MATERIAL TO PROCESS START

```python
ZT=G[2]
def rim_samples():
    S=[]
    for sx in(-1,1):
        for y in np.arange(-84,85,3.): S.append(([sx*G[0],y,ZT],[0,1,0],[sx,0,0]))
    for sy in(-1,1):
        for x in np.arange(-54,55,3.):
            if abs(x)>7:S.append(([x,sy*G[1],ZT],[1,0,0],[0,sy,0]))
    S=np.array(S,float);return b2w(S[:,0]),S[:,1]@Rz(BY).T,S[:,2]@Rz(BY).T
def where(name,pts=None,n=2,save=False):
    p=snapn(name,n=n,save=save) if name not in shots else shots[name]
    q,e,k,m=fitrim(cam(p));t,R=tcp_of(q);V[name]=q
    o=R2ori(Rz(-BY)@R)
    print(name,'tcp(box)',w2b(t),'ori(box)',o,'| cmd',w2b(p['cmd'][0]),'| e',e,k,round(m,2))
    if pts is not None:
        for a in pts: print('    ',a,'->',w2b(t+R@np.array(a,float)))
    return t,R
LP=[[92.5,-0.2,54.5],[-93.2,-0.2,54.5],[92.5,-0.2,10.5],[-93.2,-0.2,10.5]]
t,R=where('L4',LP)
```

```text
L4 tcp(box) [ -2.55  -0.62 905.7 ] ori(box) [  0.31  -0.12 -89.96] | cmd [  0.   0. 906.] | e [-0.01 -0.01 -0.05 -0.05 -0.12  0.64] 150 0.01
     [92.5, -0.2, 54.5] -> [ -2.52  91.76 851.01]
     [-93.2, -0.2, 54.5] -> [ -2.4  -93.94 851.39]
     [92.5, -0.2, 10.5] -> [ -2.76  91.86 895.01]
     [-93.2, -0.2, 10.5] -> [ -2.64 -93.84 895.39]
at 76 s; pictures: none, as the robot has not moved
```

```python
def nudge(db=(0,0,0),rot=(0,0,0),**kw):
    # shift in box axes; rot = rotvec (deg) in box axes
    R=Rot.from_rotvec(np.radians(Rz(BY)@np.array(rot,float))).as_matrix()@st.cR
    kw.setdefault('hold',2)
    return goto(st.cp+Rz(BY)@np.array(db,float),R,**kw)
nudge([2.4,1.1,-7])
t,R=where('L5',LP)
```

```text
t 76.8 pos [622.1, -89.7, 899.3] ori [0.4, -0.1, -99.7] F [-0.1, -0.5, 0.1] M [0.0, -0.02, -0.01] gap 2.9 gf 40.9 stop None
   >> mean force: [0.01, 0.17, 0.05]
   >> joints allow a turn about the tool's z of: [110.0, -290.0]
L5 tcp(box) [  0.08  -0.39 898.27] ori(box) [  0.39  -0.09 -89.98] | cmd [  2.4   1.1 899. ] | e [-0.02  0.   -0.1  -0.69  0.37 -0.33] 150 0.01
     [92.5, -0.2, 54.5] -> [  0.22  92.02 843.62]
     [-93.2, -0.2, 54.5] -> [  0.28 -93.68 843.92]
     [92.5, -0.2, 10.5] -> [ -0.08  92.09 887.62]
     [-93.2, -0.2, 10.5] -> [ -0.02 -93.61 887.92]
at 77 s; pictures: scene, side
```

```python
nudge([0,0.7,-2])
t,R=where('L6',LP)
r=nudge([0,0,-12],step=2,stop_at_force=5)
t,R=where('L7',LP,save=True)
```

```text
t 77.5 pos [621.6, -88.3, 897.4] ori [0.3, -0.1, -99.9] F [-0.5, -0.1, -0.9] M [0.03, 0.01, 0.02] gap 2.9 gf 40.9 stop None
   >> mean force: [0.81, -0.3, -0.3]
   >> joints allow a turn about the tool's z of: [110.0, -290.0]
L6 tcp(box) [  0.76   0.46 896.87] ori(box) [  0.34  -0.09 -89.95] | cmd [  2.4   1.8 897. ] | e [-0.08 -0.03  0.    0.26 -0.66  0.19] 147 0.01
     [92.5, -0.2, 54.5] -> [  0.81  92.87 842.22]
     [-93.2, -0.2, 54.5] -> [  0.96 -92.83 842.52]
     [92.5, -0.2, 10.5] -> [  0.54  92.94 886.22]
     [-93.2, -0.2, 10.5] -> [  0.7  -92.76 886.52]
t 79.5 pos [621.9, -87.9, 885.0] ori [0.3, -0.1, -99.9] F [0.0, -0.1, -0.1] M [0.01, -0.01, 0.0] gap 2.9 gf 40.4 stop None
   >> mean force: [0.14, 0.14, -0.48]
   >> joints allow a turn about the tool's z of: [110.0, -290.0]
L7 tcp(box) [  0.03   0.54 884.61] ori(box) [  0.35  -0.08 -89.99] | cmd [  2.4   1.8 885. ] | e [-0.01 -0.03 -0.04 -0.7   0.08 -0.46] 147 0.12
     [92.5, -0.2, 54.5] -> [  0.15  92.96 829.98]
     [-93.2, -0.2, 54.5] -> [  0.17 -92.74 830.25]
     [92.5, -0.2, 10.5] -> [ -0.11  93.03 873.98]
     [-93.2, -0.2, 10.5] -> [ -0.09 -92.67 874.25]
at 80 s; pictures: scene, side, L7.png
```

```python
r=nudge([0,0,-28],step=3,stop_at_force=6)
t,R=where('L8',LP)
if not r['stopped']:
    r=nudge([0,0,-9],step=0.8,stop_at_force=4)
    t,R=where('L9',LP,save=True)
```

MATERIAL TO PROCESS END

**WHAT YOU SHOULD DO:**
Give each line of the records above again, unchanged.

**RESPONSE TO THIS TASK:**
```python
ZT=G[2]
def rim_samples():
    S=[]
    for sx in(-1,1):
        for y in np.arange(-84,85,3.): S.append(([sx*G[0],y,ZT],[0,1,0],[sx,0,0]))
    for sy in(-1,1):
        for x in np.arange(-54,55,3.):
            if abs(x)>7:S.append(([x,sy*G[1],ZT],[1,0,0],[0,sy,0]))
    S=np.array(S,float);return b2w(S[:,0]),S[:,1]@Rz(BY).T,S[:,2]@Rz(BY).T
def where(name,pts=None,n=2,save=False):
    p=snapn(name,n=n,save=save) if name not in shots else shots[name]
    q,e,k,m=fitrim(cam(p));t,R=tcp_of(q);V[name]=q
    o=R2ori(Rz(-BY)@R)
    print(name,'tcp(box)',w2b(t),'ori(box)',o,'| cmd',w2b(p['cmd'][0]),'| e',e,k,round(m,2))
    if pts is not None:
        for a in pts: print('    ',a,'->',w2b(t+R@np.array(a,float)))
    return t,R
LP=[[92.5,-0.2,54.5],[-93.2,-0.2,54.5],[92.5,-0.2,10.5],[-93.2,-0.2,10.5]]
t,R=where('L4',LP)
```

```text
L4 tcp(box) [ -2.55  -0.62 905.7 ] ori(box) [  0.31  -0.12 -89.96] | cmd [  0.   0. 906.] | e [-0.01 -0.01 -0.05 -0.05 -0.12  0.64] 150 0.01
     [92.5, -0.2, 54.5] -> [ -2.52  91.76 851.01]
     [-93.2, -0.2, 54.5] -> [ -2.4  -93.94 851.39]
     [92.5, -0.2, 10.5] -> [ -2.76  91.86 895.01]
     [-93.2, -0.2, 10.5] -> [ -2.64 -93.84 895.39]
at 76 s; pictures: none, as the robot has not moved
```

```python
def nudge(db=(0,0,0),rot=(0,0,0),**kw):
    # shift in box axes; rot = rotvec (deg) in box axes
    R=Rot.from_rotvec(np.radians(Rz(BY)@np.array(rot,float))).as_matrix()@st.cR
    kw.setdefault('hold',2)
    return goto(st.cp+Rz(BY)@np.array(db,float),R,**kw)
nudge([2.4,1.1,-7])
t,R=where('L5',LP)
```

```text
t 76.8 pos [622.1, -89.7, 899.3] ori [0.4, -0.1, -99.7] F [-0.1, -0.5, 0.1] M [0.0, -0.02, -0.01] gap 2.9 gf 40.9 stop None
   >> mean force: [0.01, 0.17, 0.05]
   >> joints allow a turn about the tool's z of: [110.0, -290.0]
L5 tcp(box) [  0.08  -0.39 898.27] ori(box) [  0.39  -0.09 -89.98] | cmd [  2.4   1.1 899. ] | e [-0.02  0.   -0.1  -0.69  0.37 -0.33] 150 0.01
     [92.5, -0.2, 54.5] -> [  0.22  92.02 843.62]
     [-93.2, -0.2, 54.5] -> [  0.28 -93.68 843.92]
     [92.5, -0.2, 10.5] -> [ -0.08  92.09 887.62]
     [-93.2, -0.2, 10.5] -> [ -0.02 -93.61 887.92]
at 77 s; pictures: scene, side
```

```python
nudge([0,0.7,-2])
t,R=where('L6',LP)
r=nudge([0,0,-12],step=2,stop_at_force=5)
t,R=where('L7',LP,save=True)
```

```text
t 77.5 pos [621.6, -88.3, 897.4] ori [0.3, -0.1, -99.9] F [-0.5, -0.1, -0.9] M [0.03, 0.01, 0.02] gap 2.9 gf 40.9 stop None
   >> mean force: [0.81, -0.3, -0.3]
   >> joints allow a turn about the tool's z of: [110.0, -290.0]
L6 tcp(box) [  0.76   0.46 896.87] ori(box) [  0.34  -0.09 -89.95] | cmd [  2.4   1.8 897. ] | e [-0.08 -0.03  0.    0.26 -0.66  0.19] 147 0.01
     [92.5, -0.2, 54.5] -> [  0.81  92.87 842.22]
     [-93.2, -0.2, 54.5] -> [  0.96 -92.83 842.52]
     [92.5, -0.2, 10.5] -> [  0.54  92.94 886.22]
     [-93.2, -0.2, 10.5] -> [  0.7  -92.76 886.52]
t 79.5 pos [621.9, -87.9, 885.0] ori [0.3, -0.1, -99.9] F [0.0, -0.1, -0.1] M [0.01, -0.01, 0.0] gap 2.9 gf 40.4 stop None
   >> mean force: [0.14, 0.14, -0.48]
   >> joints allow a turn about the tool's z of: [110.0, -290.0]
L7 tcp(box) [  0.03   0.54 884.61] ori(box) [  0.35  -0.08 -89.99] | cmd [  2.4   1.8 885. ] | e [-0.01 -0.03 -0.04 -0.7   0.08 -0.46] 147 0.12
     [92.5, -0.2, 54.5] -> [  0.15  92.96 829.98]
     [-93.2, -0.2, 54.5] -> [  0.17 -92.74 830.25]
     [92.5, -0.2, 10.5] -> [ -0.11  93.03 873.98]
     [-93.2, -0.2, 10.5] -> [ -0.09 -92.67 874.25]
at 80 s; pictures: scene, side, L7.png
```

```python
r=nudge([0,0,-28],step=3,stop_at_force=6)
t,R=where('L8',LP)
if not r['stopped']:
    r=nudge([0,0,-9],step=0.8,stop_at_force=4)
    t,R=where('L9',LP,save=True)
```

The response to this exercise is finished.